Le roman ne se dérobe donc pas
à l’histoire, au mythe, à la légende, au passé et aux figures mythiques qui
l’ont consolidé comme forme imprenable. Mais il invente un dispositif « de
peu de durée », transitoire donc, éphémère, momentané, également tranchant
et sec : trois parties, trois fragments, qui organisent une matière
verbale livrée, peut-être, à elle-même dans un premier travail remontant à plus
de quarante ans. Le texte s’achève en effet sur la mention de deux datescouplées, avril 1963-mars 1964, juin-août
2008 : l’écrivain a dû laisser du temps au temps pour qu’advienne la juste
brièveté, la coupure tranchante qui démonte le palimpseste du souvenir.
Accepter que le texte soit un tissu déchiré, agrandir et déformer ces entailles,
ajourer le verbe pour qu’il laisse passer non pas la lumière, mais une obscurité
scintillante, concevoir une syntaxe dont la respiration s’articule aux blancs,
positionner les énoncés dans l’interlude des vides.
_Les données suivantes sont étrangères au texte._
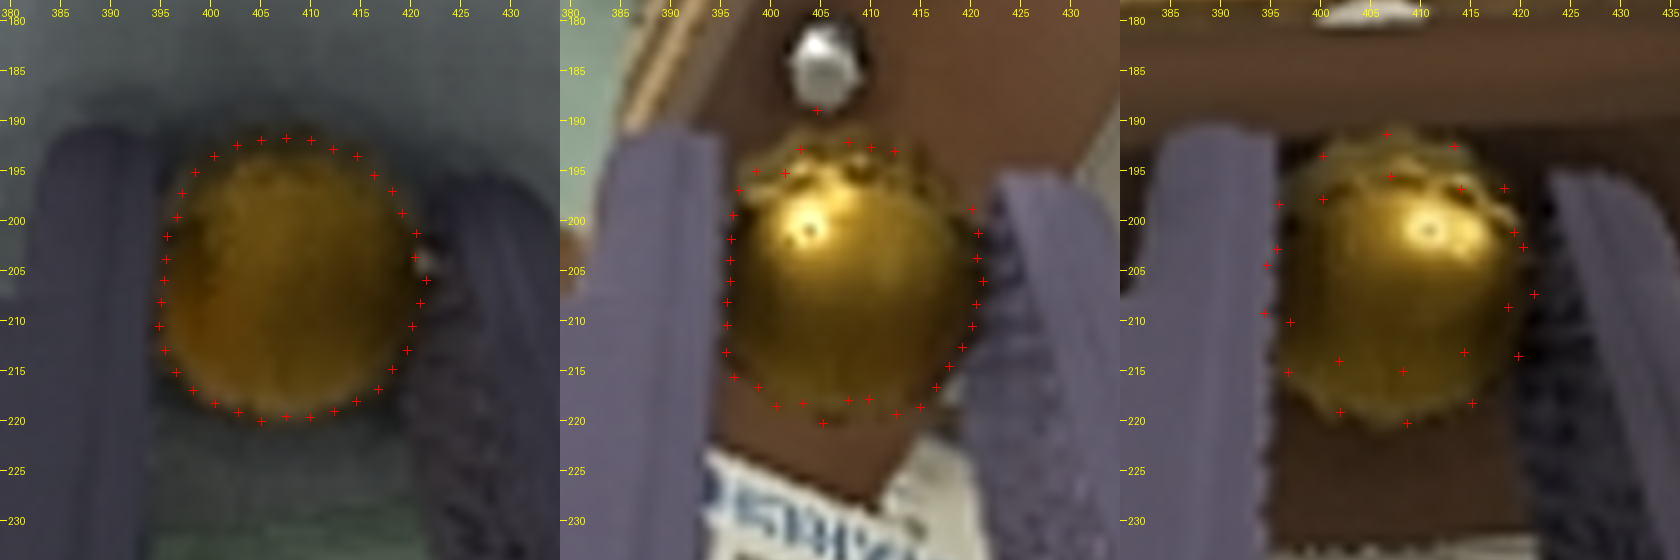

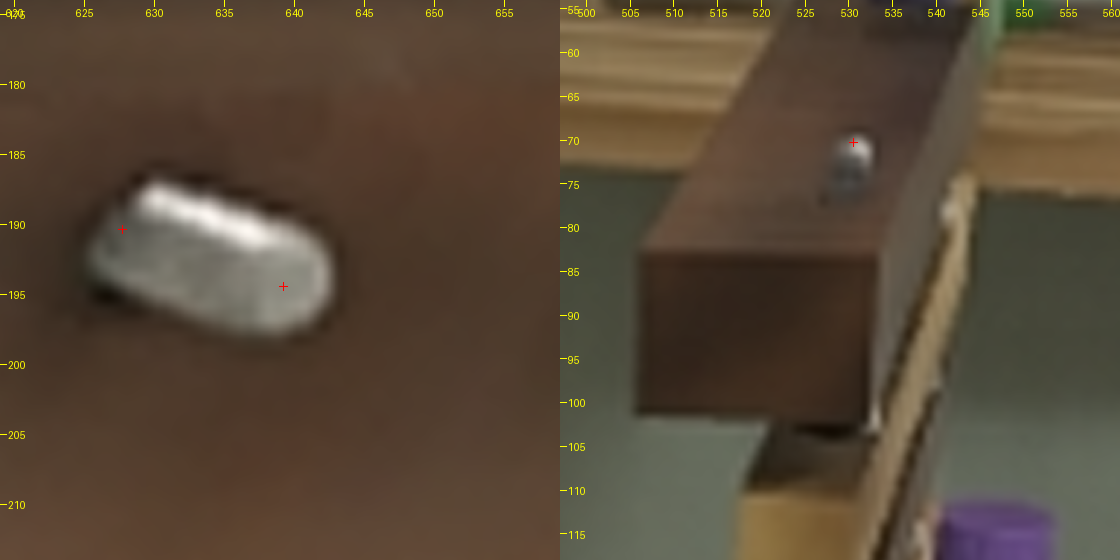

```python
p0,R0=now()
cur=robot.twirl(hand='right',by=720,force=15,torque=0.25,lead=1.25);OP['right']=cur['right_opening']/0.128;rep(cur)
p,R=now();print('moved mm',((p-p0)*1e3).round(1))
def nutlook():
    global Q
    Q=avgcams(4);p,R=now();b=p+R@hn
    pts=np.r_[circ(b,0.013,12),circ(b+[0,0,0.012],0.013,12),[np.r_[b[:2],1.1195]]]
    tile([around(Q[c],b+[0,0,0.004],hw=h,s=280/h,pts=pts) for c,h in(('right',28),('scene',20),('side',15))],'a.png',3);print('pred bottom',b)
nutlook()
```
Alors ce récit d’initiation
peut reconstruire un topos romanesque, celui de l’amour fou (la rencontre
amoureuse, la séparation par la mort, la recollection du souvenir par un sujet
livré à ses propres fantômes), dans une langue précise et brusque, descriptive
et sèche : une syntaxe qui dirige son rêve plutôt qu’elle ne le subit. Roman bref, autrement dit roman tissé
des fils de l’absence, du manque, de l’impossibilité de dire ; roman
s’autorisant fidélité à ces blessures ; roman jusque dans l’accord au
silence momentané, auquel place est faite par le recours aux espaces, aux
blancs et aux vides qui circonscrivent toutes les pauses dont la parole se
nourrit. Silence qui est, sans doute, encadré, à défaut d’être comblé, par la
musique, ainsi que le souligne la dédicace au compositeur néerlandais d’origine
allemande Konrad Boehmer.
Roman, certes. Roman conté,
conte romanesque et pictural dans la première partie du texte, puisque la géographie
est magique, la nature fastueuse, les personnages entreprenant une quête dont
les motifs restent inconnus. Roman d’analyse et d’aventure statique ensuite,
centré sur un narrateur artiste qui (se) voit, observe, et recompose sous
l’influence d’une Muse disparue : un narrateur à jamais dépendant d’une
Ophélie/Aurélia/Nadja qu’il ne peut arracher à la mort, narrateur voyageur qui
voit s’éloigner la possibilité du récit, du rêve et de l’amour incarné,
narrateur subitement distancié qui se perçoit comme un personnage extérieur
pour lequel s’impose le « il ». « Il s’aventure dans les roseaux
du marécage qu’il accepte, à ce point de son récit. Je le crois. J’ai reconnu
cela, le jardin de plaisance, le cœur du petit bois, les variations. J’avais
imaginé un espace ». Roman élégiaque enfin dans sa dernière partie, mais
qui décape la plainte et maintient la vérité comme une exigence intériorisée,
tendue, ravivée par la conscience de la supercherie probable, menaçante : « Tapotement
transmis le long des tuyauteries, repris à chaque éloignement, se répètent en
boucle sans fin des répertoires de mots d’angoisse : sang, absorbe, même morte, pupilles, visage, suspens, yeux, pénétrés, dans, ou, pour, mon, moi,
que, de, massacre, élargir, toi, tu, tout, vagues, souffle et
quelques autres. Tout se ferme, l’artère, et la porte réapparue s’abat. Terre.
Les insectes s’envolent, laissant à d’autres le soin de nettoyer la place ».
Roman bref tranche dans le vif de la
conscience de la langue et de l’histoire de la littérature. Il donne à entendre
une histoire morcelée qui, entre la vie et le rêve, le songe et le réel, rend
compte de la dimension fictive du je, et, parallèlement, de l’authenticité du
il romanesque. Chimère parmi tant d’autres, le roman travaille à libérer tous
ces captifs anonymes sur lesquels s’achève ce texte hanté.